Her mind was in a mild state of panic as she rose to her feet, to find that the effects of a little too much wine were far more pronounced now that she wasn’t sitting down.

With difficulty, she took small, concentrated steps alongside him as they made their way out of the restaurant to their respective cabins, and as luck would have it a sudden attack of dizziness in combination with a lack of familiarity with her surroundings worked in perfect unison to send her flying over a dip in the ground.

She had a few panicked seconds during which she attempted to steady herself, and then she was on the soft ground, blood gushing from her foot where it had scraped against a protruding stone.

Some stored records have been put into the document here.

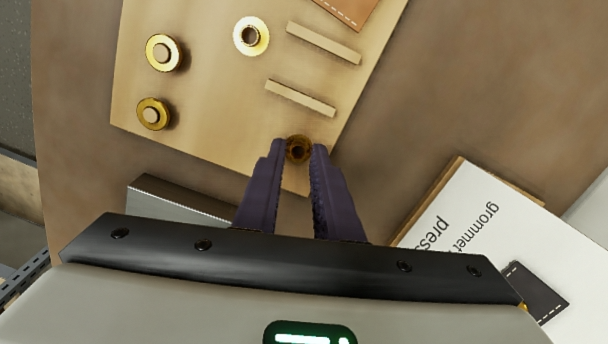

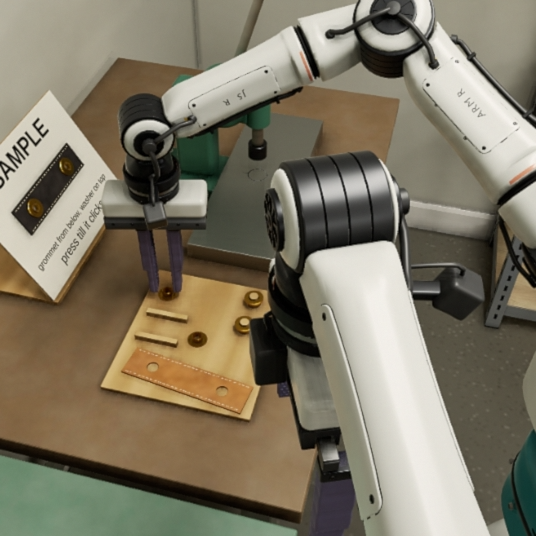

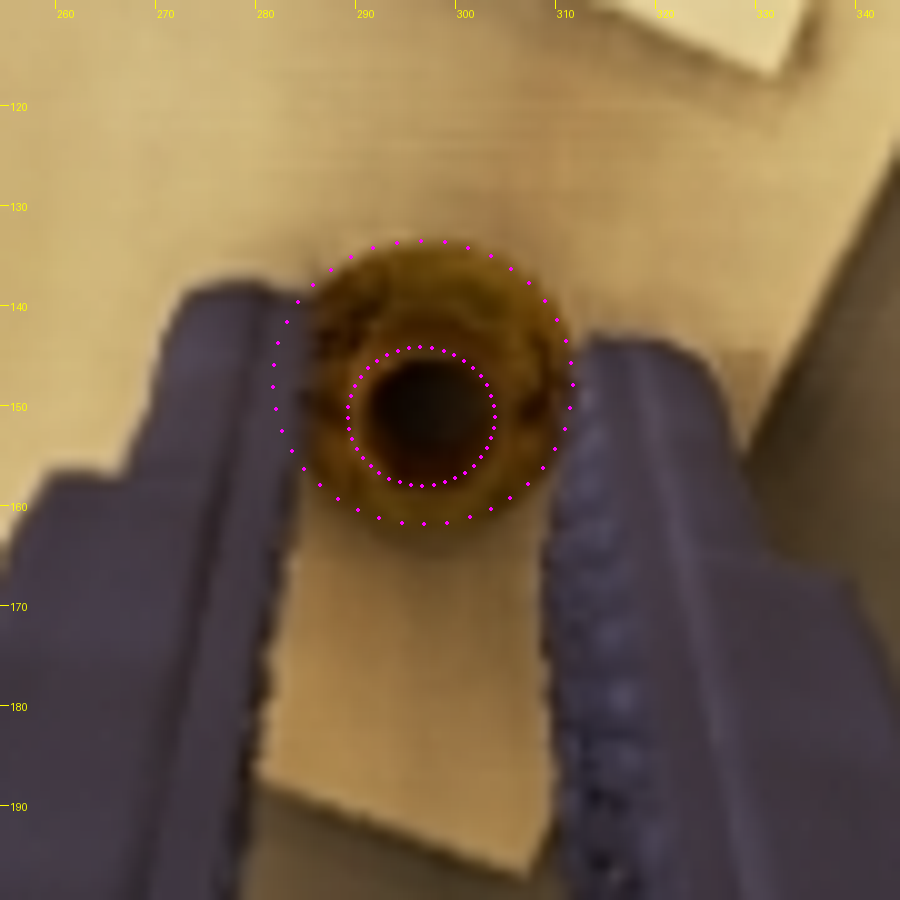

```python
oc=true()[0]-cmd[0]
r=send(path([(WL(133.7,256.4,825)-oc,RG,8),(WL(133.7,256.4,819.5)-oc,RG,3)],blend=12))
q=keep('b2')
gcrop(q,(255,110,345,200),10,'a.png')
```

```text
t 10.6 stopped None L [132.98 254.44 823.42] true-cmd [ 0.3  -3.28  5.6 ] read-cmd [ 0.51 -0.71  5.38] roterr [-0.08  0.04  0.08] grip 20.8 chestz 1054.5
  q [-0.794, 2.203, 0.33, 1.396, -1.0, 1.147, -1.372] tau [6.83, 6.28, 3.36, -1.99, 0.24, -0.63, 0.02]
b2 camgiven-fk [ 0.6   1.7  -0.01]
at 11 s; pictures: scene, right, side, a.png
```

She didn’t know which was worse. The stinging of her foot or the humiliation of being helped to her feet by Leandro and then, even more embarrassingly, finding herself swept up into his arms and carried to her cabana like a sack of potatoes.

‘Don’t struggle.’ He anticipated the protest she was about to make. ‘How the hell did that happen? No, don’t bother. You’ve had too much to drink.’

She might be tall but she was light. Her slender arms looped around his neck, and the soft feel of her body pressed against his made him grit his teeth together, because his body was again responding in ways that disregarded the constraints imposed by his head.

‘I’m fine to walk,’ Emily muttered half-heartedly.

‘Your foot is pouring blood.’

‘That’s an exaggeration.’

‘I’ll sort it out.’

‘Surely there must be a first aid...um...person on site?’

‘Not in place yet...’

Was that strictly true? Leandro was pretty sure that he could get all the medical help required at the snap of a finger—but, hell...what was the point for a little cut on a foot? Nothing he couldn’t handle. He’d never been queasy when it came to blood. In fact, he had once debated whether to go down the medical route but had decided against it. He positively liked a bit of blood!